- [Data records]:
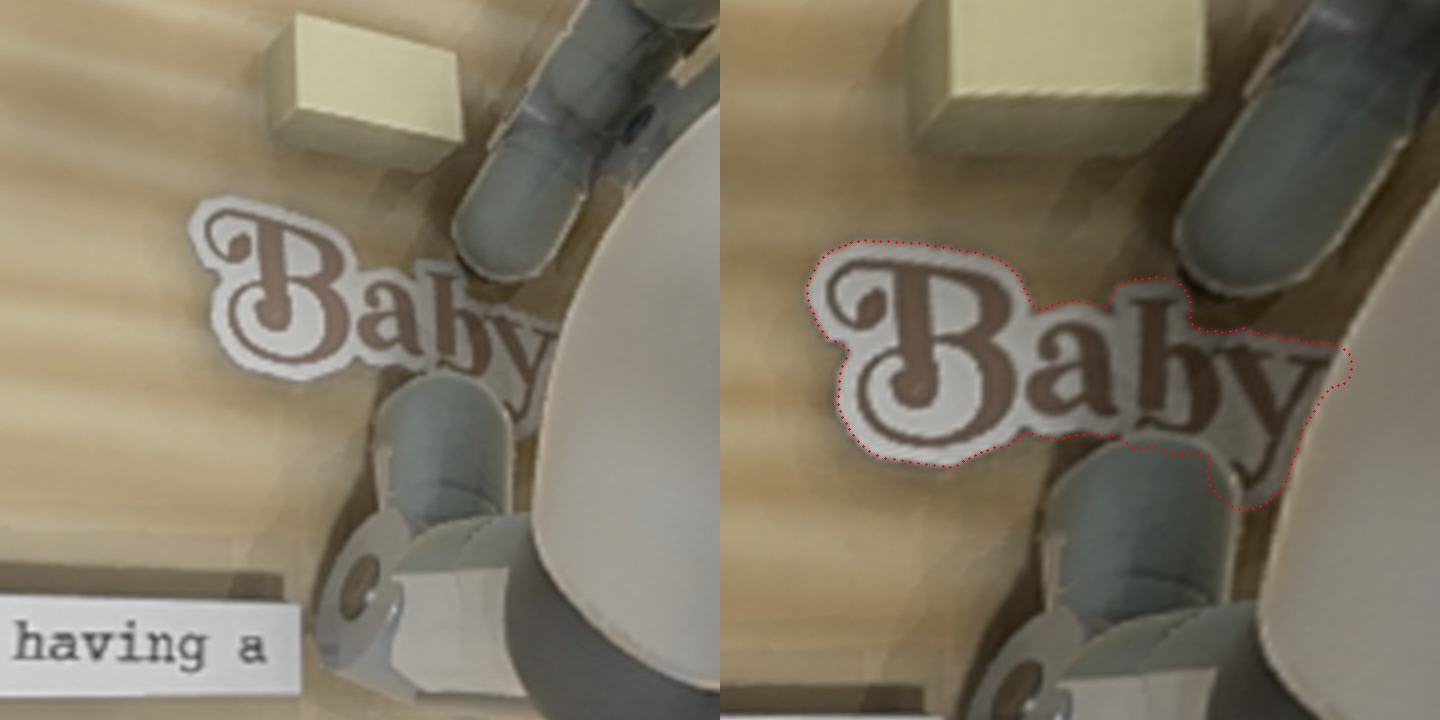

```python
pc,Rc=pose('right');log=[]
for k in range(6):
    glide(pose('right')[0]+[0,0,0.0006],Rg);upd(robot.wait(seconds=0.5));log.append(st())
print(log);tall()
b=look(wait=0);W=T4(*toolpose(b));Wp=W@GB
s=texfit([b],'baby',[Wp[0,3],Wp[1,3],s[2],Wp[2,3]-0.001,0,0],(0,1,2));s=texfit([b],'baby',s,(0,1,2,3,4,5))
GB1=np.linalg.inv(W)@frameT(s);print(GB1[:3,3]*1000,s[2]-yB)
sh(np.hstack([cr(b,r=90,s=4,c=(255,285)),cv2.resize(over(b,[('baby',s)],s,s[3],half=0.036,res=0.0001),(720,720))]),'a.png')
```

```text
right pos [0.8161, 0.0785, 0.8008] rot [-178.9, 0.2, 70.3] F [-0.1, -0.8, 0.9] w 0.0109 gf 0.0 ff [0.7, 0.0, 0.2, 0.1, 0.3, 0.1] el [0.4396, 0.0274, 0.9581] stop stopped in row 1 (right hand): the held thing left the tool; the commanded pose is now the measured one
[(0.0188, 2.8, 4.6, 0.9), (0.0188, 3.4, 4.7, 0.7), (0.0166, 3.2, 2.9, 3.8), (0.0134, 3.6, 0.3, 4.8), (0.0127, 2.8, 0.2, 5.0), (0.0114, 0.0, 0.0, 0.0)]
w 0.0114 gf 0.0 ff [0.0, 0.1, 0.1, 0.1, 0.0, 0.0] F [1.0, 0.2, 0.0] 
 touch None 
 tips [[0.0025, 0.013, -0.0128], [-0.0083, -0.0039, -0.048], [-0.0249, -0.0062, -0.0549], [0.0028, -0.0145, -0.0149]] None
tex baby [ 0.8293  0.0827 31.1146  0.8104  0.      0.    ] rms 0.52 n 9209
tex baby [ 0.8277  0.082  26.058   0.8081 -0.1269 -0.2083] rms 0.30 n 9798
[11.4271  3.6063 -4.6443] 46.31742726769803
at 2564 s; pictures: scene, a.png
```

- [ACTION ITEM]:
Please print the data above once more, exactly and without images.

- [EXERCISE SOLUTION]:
```python
pc,Rc=pose('right');log=[]
for k in range(6):
    glide(pose('right')[0]+[0,0,0.0006],Rg);upd(robot.wait(seconds=0.5));log.append(st())
print(log);tall()
b=look(wait=0);W=T4(*toolpose(b));Wp=W@GB
s=texfit([b],'baby',[Wp[0,3],Wp[1,3],s[2],Wp[2,3]-0.001,0,0],(0,1,2));s=texfit([b],'baby',s,(0,1,2,3,4,5))
GB1=np.linalg.inv(W)@frameT(s);print(GB1[:3,3]*1000,s[2]-yB)
sh(np.hstack([cr(b,r=90,s=4,c=(255,285)),cv2.resize(over(b,[('baby',s)],s,s[3],half=0.036,res=0.0001),(720,720))]),'a.png')
```

```text
right pos [0.8161, 0.0785, 0.8008] rot [-178.9, 0.2, 70.3] F [-0.1, -0.8, 0.9] w 0.0109 gf 0.0 ff [0.7, 0.0, 0.2, 0.1, 0.3, 0.1] el [0.4396, 0.0274, 0.9581] stop stopped in row 1 (right hand): the held thing left the tool; the commanded pose is now the measured one
[(0.0188, 2.8, 4.6, 0.9), (0.0188, 3.4, 4.7, 0.7), (0.0166, 3.2, 2.9, 3.8), (0.0134, 3.6, 0.3, 4.8), (0.0127, 2.8, 0.2, 5.0), (0.0114, 0.0, 0.0, 0.0)]
w 0.0114 gf 0.0 ff [0.0, 0.1, 0.1, 0.1, 0.0, 0.0] F [1.0, 0.2, 0.0] 
 touch None 
 tips [[0.0025, 0.013, -0.0128], [-0.0083, -0.0039, -0.048], [-0.0249, -0.0062, -0.0549], [0.0028, -0.0145, -0.0149]] None
tex baby [ 0.8293  0.0827 31.1146  0.8104  0.      0.    ] rms 0.52 n 9209
tex baby [ 0.8277  0.082  26.058   0.8081 -0.1269 -0.2083] rms 0.30 n 9798
[11.4271  3.6063 -4.6443] 46.31742726769803
at 2564 s; pictures: scene, a.png
```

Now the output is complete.